Пострадали от фашистских пиратов и полярные станции. Недалеко от побережья Таймырского полуострова в Карском море находится небольшой остров Правды. На полярной станции здесь работали двое: Александр Будылин и Иван Ковалёв. Они регулярно передавали в эфир закодированные сводки погоды и сведения о состоянии моря у входа в пролив Матиссена. В один из сентябрьских дней у самого берега всплыла вражеская подлодка и снарядами расстреляла домик полярников. Будылин и Ковалёв успели выскочить из горящего дома и укрыться за валунами, а когда гитлеровцы ушли, радисты перебрались на лодке на соседний остров Нансена и сообщили оттуда о случившемся. А. И. Минеев выслал с — Диксона самолёт Черевичного, который снял их с острова Нансена. Та же подводная лодка обстреляла с близкого расстояния полярную станцию в заливе Благополучия на восточном побережье Новой Земли. Дом полярной станции был сожжён дотла. Как только на Диксоне узнали об этом нападении, в залив Благополучия вылетели самолёты Черевичного и Стрельцова и забрали полярников, оставшихся без крова.
Многих людей спасли в те годы лётчики полярной авиации. Тяжело приходилось им, особенно в первое время. На старых машинах, часть которых была уже списана с вооружения не только в военной, но и в гражданской авиации, они по многу часов летали над открытым морем и льдами, всегда вовремя доставляя штабам морских операций сведения о ледовой обстановке. Успехами арктических операций в годы войны Главсевморпути во многом было обязано самоотверженной работе полярных пилотов, штурманов) радистов и бортмехаников.

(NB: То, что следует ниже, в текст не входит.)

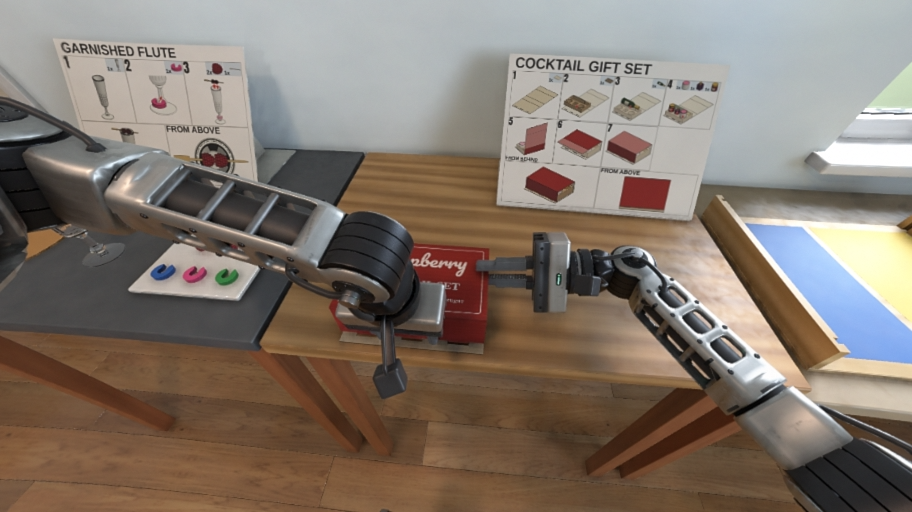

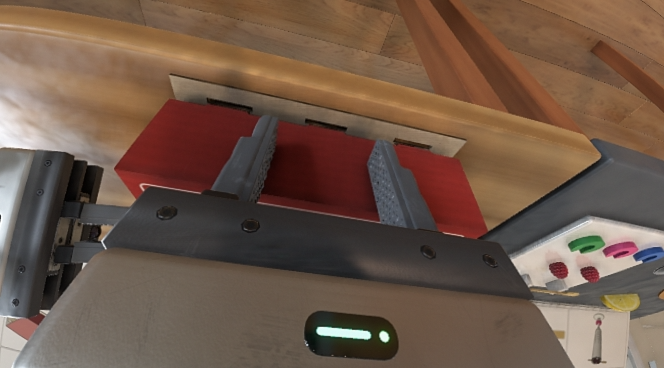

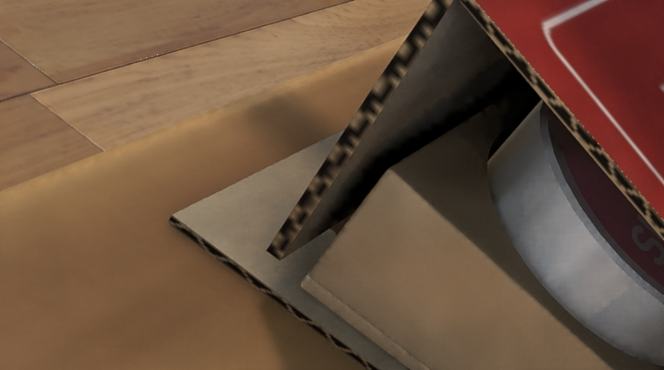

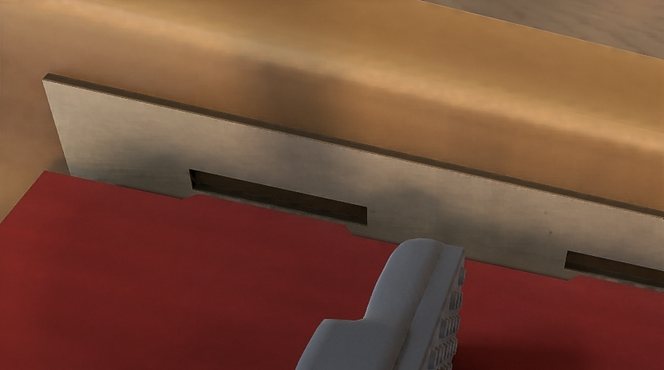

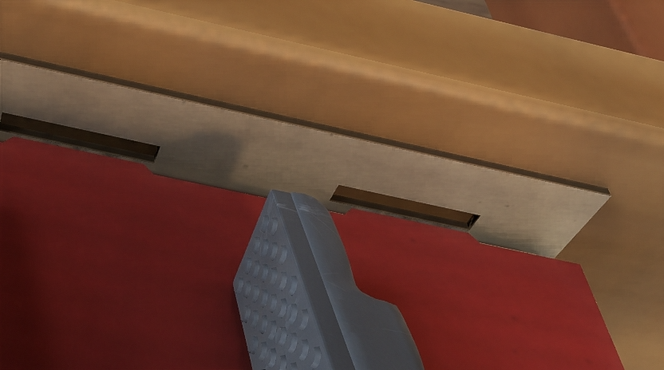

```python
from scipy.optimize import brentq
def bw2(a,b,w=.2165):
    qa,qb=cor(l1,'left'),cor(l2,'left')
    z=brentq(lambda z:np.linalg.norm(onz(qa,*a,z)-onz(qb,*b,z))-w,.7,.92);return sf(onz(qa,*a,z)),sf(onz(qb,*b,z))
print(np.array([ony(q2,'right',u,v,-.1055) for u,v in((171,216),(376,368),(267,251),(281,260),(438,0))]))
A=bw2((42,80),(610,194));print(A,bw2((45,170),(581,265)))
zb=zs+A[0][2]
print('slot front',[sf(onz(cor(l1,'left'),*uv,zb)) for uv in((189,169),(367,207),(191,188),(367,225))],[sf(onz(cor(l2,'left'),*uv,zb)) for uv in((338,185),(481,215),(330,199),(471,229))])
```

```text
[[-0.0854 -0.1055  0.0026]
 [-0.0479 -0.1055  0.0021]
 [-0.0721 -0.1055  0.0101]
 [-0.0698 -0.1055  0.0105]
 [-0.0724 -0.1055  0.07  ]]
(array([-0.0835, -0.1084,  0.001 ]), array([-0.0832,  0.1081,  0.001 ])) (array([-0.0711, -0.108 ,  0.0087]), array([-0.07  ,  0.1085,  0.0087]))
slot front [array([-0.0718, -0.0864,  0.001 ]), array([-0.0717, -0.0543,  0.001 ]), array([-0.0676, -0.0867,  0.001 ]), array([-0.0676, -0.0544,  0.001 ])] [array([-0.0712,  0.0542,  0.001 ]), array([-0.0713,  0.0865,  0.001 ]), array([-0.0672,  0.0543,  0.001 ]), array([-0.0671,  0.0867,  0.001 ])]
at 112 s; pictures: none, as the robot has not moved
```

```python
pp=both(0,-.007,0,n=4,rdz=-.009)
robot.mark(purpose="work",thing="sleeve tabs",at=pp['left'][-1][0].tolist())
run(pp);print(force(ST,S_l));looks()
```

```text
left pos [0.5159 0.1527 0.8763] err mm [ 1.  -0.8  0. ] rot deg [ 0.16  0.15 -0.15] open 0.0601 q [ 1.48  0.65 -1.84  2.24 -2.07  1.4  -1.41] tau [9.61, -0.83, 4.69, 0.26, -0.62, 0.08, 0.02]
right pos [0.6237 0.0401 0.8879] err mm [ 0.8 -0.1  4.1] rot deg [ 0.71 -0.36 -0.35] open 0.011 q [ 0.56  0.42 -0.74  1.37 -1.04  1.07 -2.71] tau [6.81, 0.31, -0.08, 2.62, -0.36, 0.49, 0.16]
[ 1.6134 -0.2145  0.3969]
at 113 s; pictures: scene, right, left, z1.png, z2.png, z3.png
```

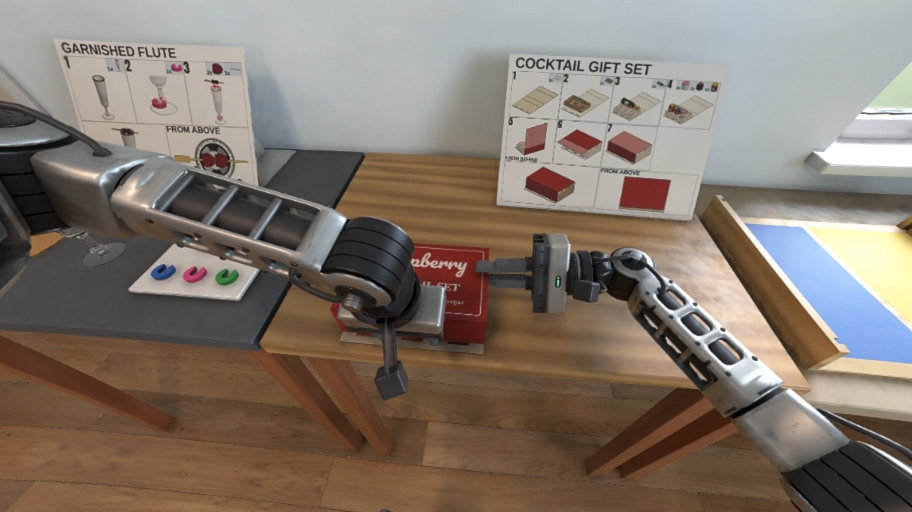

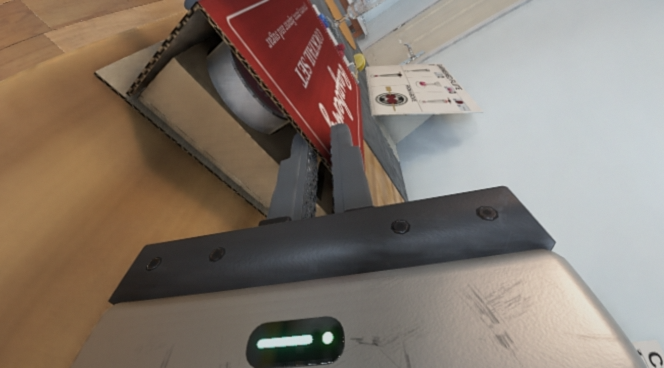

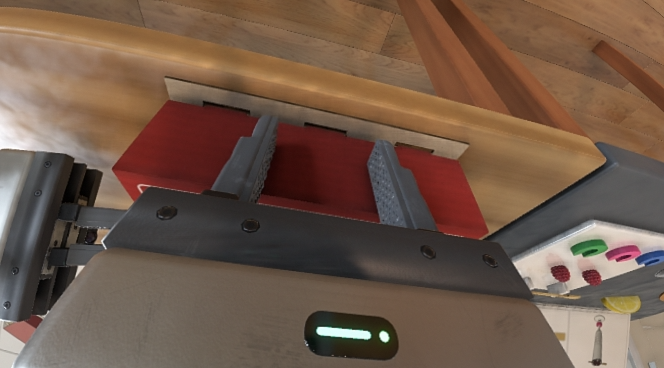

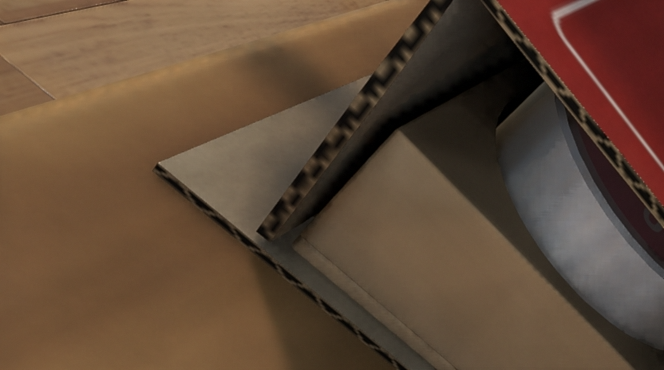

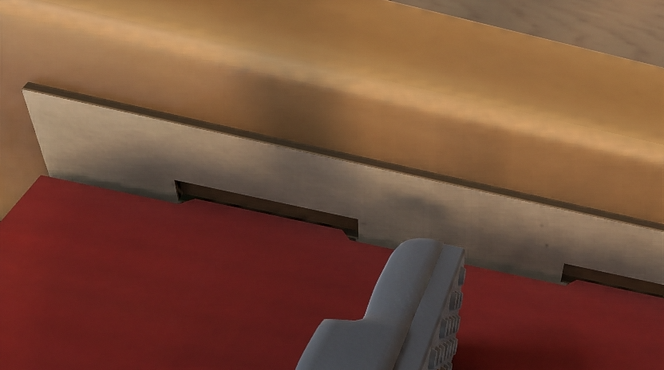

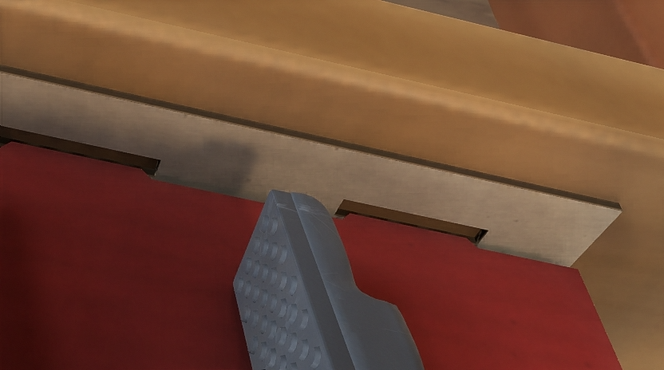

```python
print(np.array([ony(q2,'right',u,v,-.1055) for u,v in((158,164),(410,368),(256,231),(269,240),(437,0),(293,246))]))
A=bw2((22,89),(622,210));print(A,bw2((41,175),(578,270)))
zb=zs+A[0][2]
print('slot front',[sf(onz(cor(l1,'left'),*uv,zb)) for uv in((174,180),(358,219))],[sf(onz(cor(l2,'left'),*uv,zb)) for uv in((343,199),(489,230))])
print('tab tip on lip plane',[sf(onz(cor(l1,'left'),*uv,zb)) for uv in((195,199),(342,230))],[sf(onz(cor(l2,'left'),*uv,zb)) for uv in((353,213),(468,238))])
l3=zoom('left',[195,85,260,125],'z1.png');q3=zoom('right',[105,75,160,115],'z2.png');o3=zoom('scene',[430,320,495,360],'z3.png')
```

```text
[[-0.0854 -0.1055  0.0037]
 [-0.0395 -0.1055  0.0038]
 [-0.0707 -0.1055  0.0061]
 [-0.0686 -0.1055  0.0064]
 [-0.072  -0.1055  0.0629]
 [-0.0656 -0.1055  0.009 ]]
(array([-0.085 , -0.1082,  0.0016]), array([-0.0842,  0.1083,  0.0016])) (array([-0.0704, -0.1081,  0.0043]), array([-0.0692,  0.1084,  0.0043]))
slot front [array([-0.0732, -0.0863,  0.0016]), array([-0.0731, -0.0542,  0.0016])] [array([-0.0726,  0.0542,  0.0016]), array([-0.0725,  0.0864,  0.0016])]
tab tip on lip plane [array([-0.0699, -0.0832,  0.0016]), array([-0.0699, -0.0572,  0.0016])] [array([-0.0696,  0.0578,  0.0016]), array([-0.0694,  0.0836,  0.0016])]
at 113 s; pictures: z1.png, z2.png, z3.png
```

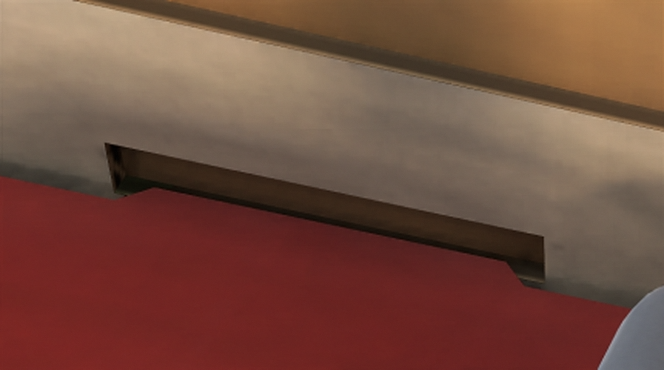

В 1943—1944 годах парк полярной авиации пополнился новыми машинами дальнего действия, но напряжение в работе полярных лётчиков не ослабло: они проводили в воздухе по 18—20 часов в сутки.
Имена многих полярных пилотов прочно вошли в историю Советской Арктики периода Великой Отечественной войны.
Сказать, что мы, работавшие в Арктике, относились к полярным лётчикам с безграничным уважением, — значит, не сказать ничего. Мы любили их.
В 1943 году особенно тяжкой была для нас вторая половина навигации.
В октябре фашистская подлодка потопила в Карском море у острова Мона пароход «Диксон», который шёл с заводским оборудованием под охраной тральщиков, а вторая лодка в Енисейском заливе торпедировала транспорт «Тбилиси». Тяжёлый удар нанесли фашисты конвою, который шёл из пролива Вилькицкого к Диксону.
Частые появления в Карском и Баренцевом морях подводных лодок противника заставили нас серьёзно поставить вопрос о возможности безопасного вывода после навигации из Арктики всех судов, особенно ледоколов.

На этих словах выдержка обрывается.